Modern physicians must break the mold of today’s information-laden doctors and become interpretive practitioners. Only then will patients grow equipped to make wisely-informed decisions about their life and their overall desires. In the case of Atmaram Gawande, he resolved to forgo a potentially paralyzing spinal surgery in order to continue practicing medicine, playing tennis, and spending time with loved ones for as long as possible. Though he was a doctor himself, he still needed to face the questions of his ultimate purposes for treatment in order to act most beneficially for himself. Not long after his eventual surgery and chemotherapy treatment, the author’s father decided it was time to stop—treatment had taken him as far as it was going to and he wanted the last bits of time for his loved ones and the things that carved meaning from the shape of his life.

Contrary to a cultural misconception, hospice isn’t admitting defeat. Rather, it’s cultivating a span of time in which the aging and the dying may enjoy life as much as possible, free from oppressive, ineffective treatments that prevent them from living, and which refuse to acknowledge the inevitability of death. Hospice as a humane means to honor life is increasing throughout the United States, and in 2010, 45% of those who died did so in hospice care. Medicine is not a cure for death; sometimes, it seems to summon more suffering into the crushed lives of the ill and the aging. When doctors, patients, and culture alike accept the reality of death, then they can work together to alleviate the pain of the dying and usher comfort and meaning into their end.

6. Our lives are broken circles that need to be closed—the human brain requires a “dying role.”

The illusion of infallible medicine corrupts the movement of life into death. Medicine can’t cure the process of dying no matter how hard we cling to it, push for the next treatment, and seek out the most distinguished doctors. All of that matters, but only when medicine is looked at as more than a simple means to extend life is it truly humane and beneficial. Oftentimes, patients live their last hours in an impersonal hospital, experiencing excruciating pain and inordinate suffering. The “dying role,” or the feeling that life has arrived at its proper ending with loved ones provided for and one’s overall purpose secured, is often forfeited for the sake of seemingly helpful medicine. But we need a fulfilling ending just as much as we require a meaningful life.

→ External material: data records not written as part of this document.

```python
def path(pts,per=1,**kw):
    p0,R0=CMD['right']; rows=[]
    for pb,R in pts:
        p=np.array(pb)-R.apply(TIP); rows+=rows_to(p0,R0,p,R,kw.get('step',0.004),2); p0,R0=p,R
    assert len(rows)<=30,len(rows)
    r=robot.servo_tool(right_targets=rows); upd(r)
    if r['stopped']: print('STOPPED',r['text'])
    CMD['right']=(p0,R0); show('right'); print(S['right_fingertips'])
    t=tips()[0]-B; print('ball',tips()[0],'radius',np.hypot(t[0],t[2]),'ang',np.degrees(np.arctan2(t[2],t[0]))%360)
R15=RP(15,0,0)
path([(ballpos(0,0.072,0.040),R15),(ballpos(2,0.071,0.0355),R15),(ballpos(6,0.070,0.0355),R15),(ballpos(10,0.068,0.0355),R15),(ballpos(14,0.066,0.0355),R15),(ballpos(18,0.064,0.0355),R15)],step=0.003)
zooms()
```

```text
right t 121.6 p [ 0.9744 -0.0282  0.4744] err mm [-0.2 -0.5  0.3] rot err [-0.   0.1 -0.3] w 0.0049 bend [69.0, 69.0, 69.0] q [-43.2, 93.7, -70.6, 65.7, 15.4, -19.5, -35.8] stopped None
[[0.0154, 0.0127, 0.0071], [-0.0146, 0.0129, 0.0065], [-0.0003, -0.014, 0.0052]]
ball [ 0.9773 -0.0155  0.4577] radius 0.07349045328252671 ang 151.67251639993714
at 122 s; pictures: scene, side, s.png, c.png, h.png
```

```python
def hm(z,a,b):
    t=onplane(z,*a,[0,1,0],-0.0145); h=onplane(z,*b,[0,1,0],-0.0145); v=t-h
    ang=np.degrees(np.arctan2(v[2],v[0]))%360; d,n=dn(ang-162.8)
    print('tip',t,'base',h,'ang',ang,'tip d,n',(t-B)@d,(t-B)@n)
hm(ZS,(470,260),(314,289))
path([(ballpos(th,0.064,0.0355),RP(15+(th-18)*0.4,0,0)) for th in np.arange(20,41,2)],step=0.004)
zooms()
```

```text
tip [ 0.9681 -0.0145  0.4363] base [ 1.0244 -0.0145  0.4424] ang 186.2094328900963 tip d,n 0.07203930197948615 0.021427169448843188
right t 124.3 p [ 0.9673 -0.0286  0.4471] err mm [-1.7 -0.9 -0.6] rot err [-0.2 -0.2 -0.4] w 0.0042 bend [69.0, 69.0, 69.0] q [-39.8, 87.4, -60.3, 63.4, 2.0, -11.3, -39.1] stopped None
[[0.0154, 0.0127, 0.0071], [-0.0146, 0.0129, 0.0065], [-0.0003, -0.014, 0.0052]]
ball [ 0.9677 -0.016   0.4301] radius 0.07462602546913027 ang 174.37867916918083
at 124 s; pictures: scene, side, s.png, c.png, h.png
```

According to the psychologist Daniel Kahneman’s work Thinking, Fast and Slow, people don’t measure experiences by averages but rather by what he terms the “Peak-End rule.” This rule asserts that when looking back upon a particular event, a person will gauge her experience of both suffering and happiness based upon its greatest “peak” and its inevitable “end.” We remember things not as a whole but as highlights and endings. Those arriving at the close of their lives deserve endings worthy of a meaningful life. They deserve to feel the circle of things close in upon itself peacefully and pleasantly, knowing that their existence spilled meaning into the world. 

Modern medicine must be employed to this end to fulfill its purpose. Health and happiness aren’t determined by the length of one’s years; they can’t be counted on our fingers. Health and happiness are woven throughout the meaning we wrap our lives in—medicine that views every person as more than a cancer patient or an elderly person is medicine that sees through to the end of itself to serve our temporary, beautiful life.